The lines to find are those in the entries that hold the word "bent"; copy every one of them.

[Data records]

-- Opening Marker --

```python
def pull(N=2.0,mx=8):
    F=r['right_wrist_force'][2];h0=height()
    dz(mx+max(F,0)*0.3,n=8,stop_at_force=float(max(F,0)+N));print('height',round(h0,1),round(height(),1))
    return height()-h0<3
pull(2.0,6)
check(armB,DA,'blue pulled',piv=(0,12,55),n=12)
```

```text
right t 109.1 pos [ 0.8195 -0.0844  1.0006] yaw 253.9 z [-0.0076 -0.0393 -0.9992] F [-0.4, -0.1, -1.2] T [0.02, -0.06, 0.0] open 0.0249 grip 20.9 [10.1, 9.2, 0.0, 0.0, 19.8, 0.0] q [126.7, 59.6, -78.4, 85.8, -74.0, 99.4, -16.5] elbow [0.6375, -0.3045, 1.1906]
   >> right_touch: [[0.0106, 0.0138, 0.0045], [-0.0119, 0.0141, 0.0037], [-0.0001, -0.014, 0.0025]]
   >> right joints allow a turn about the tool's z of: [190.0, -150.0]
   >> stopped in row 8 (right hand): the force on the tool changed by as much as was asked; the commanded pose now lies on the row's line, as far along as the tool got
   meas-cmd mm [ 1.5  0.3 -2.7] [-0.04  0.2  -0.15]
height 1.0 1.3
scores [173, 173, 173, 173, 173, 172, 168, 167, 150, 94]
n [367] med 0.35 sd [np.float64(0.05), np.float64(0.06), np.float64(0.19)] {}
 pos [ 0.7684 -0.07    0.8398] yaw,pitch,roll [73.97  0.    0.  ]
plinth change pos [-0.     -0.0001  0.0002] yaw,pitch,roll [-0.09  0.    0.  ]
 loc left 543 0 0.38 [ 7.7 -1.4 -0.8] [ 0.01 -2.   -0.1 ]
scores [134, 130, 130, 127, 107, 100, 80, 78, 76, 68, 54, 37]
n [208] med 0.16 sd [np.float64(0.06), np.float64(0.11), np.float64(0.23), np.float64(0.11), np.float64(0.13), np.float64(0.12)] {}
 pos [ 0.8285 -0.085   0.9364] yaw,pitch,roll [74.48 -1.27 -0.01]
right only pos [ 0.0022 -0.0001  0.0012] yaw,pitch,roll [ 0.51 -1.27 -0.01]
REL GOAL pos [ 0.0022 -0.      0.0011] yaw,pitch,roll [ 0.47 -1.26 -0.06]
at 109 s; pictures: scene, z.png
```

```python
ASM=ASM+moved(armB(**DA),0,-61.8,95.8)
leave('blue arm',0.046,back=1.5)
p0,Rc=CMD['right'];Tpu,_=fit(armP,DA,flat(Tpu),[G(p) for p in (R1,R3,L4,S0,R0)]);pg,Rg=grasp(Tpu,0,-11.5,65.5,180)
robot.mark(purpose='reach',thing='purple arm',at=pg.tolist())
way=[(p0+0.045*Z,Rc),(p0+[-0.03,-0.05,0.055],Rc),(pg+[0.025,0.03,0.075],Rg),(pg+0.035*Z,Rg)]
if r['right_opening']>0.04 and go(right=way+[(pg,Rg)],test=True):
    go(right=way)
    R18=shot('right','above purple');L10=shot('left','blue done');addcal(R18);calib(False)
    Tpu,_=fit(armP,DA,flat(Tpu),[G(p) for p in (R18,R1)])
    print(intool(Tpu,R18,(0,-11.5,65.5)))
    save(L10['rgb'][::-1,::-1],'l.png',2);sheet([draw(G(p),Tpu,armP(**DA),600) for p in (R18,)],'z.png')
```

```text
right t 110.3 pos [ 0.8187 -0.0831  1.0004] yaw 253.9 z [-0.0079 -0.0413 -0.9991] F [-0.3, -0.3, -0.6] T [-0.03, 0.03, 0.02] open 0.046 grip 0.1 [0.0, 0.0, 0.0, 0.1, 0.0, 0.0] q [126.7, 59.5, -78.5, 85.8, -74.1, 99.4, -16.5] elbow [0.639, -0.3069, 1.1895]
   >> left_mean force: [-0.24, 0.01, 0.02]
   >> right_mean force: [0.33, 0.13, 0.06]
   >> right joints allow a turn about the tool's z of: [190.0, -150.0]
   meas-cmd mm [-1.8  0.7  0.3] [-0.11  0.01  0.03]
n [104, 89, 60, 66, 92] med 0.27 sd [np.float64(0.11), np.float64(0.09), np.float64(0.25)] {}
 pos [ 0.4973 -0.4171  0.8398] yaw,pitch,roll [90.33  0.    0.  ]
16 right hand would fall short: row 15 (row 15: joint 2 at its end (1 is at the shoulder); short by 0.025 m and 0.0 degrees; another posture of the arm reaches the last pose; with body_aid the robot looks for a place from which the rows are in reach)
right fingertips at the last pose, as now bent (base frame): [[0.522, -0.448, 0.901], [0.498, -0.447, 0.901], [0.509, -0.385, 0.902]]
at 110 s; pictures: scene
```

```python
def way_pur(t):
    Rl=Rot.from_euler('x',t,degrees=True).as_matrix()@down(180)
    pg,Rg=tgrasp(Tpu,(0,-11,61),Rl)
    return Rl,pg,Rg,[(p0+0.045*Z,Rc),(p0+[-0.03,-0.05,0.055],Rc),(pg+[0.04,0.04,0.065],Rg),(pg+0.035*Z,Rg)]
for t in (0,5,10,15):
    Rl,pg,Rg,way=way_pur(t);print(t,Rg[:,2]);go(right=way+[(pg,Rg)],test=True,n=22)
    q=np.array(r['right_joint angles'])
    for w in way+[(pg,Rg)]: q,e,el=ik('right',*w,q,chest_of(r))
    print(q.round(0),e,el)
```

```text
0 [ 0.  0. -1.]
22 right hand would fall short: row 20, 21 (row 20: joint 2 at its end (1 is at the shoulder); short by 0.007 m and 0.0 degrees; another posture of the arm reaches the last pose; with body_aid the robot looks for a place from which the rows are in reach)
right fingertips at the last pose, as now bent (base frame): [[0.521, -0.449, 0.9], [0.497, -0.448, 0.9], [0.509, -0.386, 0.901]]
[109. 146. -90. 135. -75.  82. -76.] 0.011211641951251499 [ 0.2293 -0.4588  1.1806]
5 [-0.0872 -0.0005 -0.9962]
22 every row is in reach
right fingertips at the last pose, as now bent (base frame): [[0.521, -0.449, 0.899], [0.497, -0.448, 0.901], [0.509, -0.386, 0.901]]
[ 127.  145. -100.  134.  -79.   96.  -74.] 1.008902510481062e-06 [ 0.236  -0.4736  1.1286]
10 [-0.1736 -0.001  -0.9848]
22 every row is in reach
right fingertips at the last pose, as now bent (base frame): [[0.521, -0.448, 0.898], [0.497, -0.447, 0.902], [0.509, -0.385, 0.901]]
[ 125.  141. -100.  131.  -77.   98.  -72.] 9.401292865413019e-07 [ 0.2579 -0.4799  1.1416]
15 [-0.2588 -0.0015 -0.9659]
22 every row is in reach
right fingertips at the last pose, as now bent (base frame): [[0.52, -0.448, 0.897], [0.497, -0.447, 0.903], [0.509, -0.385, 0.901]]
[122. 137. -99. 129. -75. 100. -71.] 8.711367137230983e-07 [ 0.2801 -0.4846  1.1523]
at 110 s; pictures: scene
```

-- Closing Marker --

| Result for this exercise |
right fingertips at the last pose, as now bent (base frame): [[0.522, -0.448, 0.901], [0.498, -0.447, 0.901], [0.509, -0.385, 0.902]]
right fingertips at the last pose, as now bent (base frame): [[0.521, -0.449, 0.9], [0.497, -0.448, 0.9], [0.509, -0.386, 0.901]]
right fingertips at the last pose, as now bent (base frame): [[0.521, -0.449, 0.899], [0.497, -0.448, 0.901], [0.509, -0.386, 0.901]]
right fingertips at the last pose, as now bent (base frame): [[0.521, -0.448, 0.898], [0.497, -0.447, 0.902], [0.509, -0.385, 0.901]]
right fingertips at the last pose, as now bent (base frame): [[0.52, -0.448, 0.897], [0.497, -0.447, 0.903], [0.509, -0.385, 0.901]]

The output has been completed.